Three Founders, One Week in Singapore: The AI Readiness Gap Is Not What You'd Expect
Spend a week walking through Singapore's business districts — Tanjong Pagar, one-north, Marina Bay — and the AI narrative feels settled. Every tech company has an AI strategy. Every co-working space has a whiteboard with an AI workflow on it. Cursor, Perplexity, Claude, Gemini. It feels like the transition is already over.
Then step into a conversation with someone running a real business — construction, training, financial services — and the picture changes completely.
Three Meetings, Three Realities
Last week I had separate conversations with three founders. They operated in completely different industries, but they were all wrestling with the same question: what does AI actually mean for my business?
Founder A runs a fintech company — digital lending, serving SMEs across Malaysia and Singapore. Sophisticated product, strong regulatory relationships, Series A funded. When I asked about AI adoption, the answer was careful and measured: "We know it's important. We're watching what the regulator says. We're testing a few things internally, but we're not moving until the compliance picture is clearer."
Founder B runs a construction business — mid-size, specializing in commercial fit-outs across Singapore and JB. Not a tech company by any definition. When I asked the same question, I got a completely different answer: they'd already automated their estimation process, were using computer vision to flag defect patterns in site photography, and were running AI-generated competitive bid analysis. "We have no choice," he told me. "Margins are too thin. If I can cut estimating time by 60%, that's real money."
Founder C runs an offline corporate training business — workshops, leadership programs, facilitated sessions for large enterprises. When I asked about AI, she'd rebuilt her entire assessment methodology around it. Every participant gets a personalized development report post-session. Her facilitators use AI to prepare customized case studies 48 hours before every engagement. The product is fundamentally different than it was 18 months ago.
The Surprise
If you'd asked me before those meetings to rank those three founders by AI decisiveness, I would have put fintech first, construction last, training somewhere in the middle.
I had it exactly backwards.
The fintech founder — who works in the most tech-adjacent industry, whose investors are definitely talking about AI, whose competitors are almost certainly experimenting — was the most hesitant. The construction founder and the training founder were moving aggressively.
Why the Gap Exists
The fintech founder's caution isn't irrational. Digital lending touches credit decisions and customer data in ways that are genuinely regulated. The regulator hasn't issued clear AI guidance. Getting it wrong has real consequences — license risk, customer harm, regulatory action. The hesitation is logical given the incentive structure.
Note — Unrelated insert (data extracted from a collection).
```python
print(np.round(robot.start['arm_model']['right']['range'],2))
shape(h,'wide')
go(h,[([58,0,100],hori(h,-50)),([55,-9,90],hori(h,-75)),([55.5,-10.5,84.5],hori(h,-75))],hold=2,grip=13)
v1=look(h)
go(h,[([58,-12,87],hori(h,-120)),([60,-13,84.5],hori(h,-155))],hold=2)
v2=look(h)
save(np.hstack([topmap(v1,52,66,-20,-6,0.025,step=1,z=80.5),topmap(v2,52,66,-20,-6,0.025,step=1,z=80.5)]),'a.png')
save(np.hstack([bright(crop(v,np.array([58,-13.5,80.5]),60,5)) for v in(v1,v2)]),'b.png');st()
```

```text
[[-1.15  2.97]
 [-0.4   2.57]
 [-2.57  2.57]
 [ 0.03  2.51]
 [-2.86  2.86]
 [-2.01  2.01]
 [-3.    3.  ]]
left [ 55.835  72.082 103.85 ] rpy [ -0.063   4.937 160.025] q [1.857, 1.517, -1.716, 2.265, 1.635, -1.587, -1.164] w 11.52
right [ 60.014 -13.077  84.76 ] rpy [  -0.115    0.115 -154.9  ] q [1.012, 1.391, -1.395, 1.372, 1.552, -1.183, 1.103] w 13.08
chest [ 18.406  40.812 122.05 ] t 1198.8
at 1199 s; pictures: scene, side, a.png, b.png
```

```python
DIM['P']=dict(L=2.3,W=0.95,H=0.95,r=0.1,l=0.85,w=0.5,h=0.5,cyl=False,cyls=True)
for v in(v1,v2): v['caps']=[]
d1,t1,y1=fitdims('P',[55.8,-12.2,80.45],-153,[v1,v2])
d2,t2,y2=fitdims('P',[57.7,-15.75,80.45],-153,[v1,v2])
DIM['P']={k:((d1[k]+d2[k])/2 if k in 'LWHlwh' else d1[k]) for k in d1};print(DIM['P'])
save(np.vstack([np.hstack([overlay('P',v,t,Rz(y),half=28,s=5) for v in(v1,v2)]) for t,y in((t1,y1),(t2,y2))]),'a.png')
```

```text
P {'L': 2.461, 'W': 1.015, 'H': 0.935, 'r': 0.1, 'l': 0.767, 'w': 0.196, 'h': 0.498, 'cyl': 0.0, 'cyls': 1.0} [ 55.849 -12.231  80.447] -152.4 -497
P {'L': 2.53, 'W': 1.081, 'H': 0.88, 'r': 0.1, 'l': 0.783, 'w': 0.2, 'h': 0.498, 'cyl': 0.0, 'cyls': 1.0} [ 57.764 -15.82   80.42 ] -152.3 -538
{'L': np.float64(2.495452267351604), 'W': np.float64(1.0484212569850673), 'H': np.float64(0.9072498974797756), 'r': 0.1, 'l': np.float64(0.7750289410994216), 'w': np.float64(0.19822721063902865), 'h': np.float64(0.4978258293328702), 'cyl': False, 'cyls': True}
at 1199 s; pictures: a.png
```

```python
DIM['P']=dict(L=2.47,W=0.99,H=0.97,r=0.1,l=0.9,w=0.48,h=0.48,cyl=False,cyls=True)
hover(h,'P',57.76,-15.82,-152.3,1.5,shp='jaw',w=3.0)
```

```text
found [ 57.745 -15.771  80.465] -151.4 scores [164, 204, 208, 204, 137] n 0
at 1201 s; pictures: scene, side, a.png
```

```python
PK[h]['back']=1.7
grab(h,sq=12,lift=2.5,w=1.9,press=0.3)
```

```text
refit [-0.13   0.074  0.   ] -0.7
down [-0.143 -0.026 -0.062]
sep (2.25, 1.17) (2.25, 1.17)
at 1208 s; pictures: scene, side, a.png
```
But it reveals something important: in heavily regulated industries, the same compliance infrastructure that creates competitive moats also slows AI adoption. The fintech company is simultaneously more protected from new entrants and slower to implement the tools that could sharpen its edge.
The construction and training founders face no such constraint. There's no regulatory approval needed before using AI to price a renovation tender or personalize a leadership development report. The absence of guardrails — which might look like a disadvantage — is actually enabling faster movement.
What the Decisive Founders Have in Common
Looking at Founder B and Founder C, two things stand out.
They started with a specific, expensive problem — not an AI strategy. Construction estimation is time-consuming, error-prone, and directly tied to whether you win jobs. Corporate training assessment is bottlenecked by facilitator time. Both founders found one painful process and used AI to fix it. The broader AI strategy came later, if at all.
They weren't waiting for permission. Neither founder asked whether their industry "should" use AI. They asked what problem AI could solve right now, ran a small experiment, saw the result, and kept going. The bar wasn't "prove AI is transformative." The bar was: does this make Tuesday easier than last Tuesday?
What This Means for How We Invest
We spend a lot of time at Pertama Ventures thinking about AI as a product category — which AI-native companies will win, which applications will have durable margins.
But this week's conversations reminded me of something different: AI is also changing the competitive dynamics inside every industry, including the industries we invest in. And the change isn't correlated with how tech-adjacent the industry is.
The construction company that automates estimating has a structural cost advantage over competitors who don't. The training company that delivers personalized post-session reports can charge more and retain clients longer. Neither is an AI company. Both have AI-driven competitive advantages that compound over time.
For founders we back: we're not looking for an AI strategy. We're looking for a specific AI use case that makes your business harder to compete with. That's a different question — and usually a more important one.
For traditional businesses watching from the sidelines: the gap between decisive and cautious companies is widening faster than most people realize. The construction founder's competitors haven't automated their estimating yet. That window won't stay open.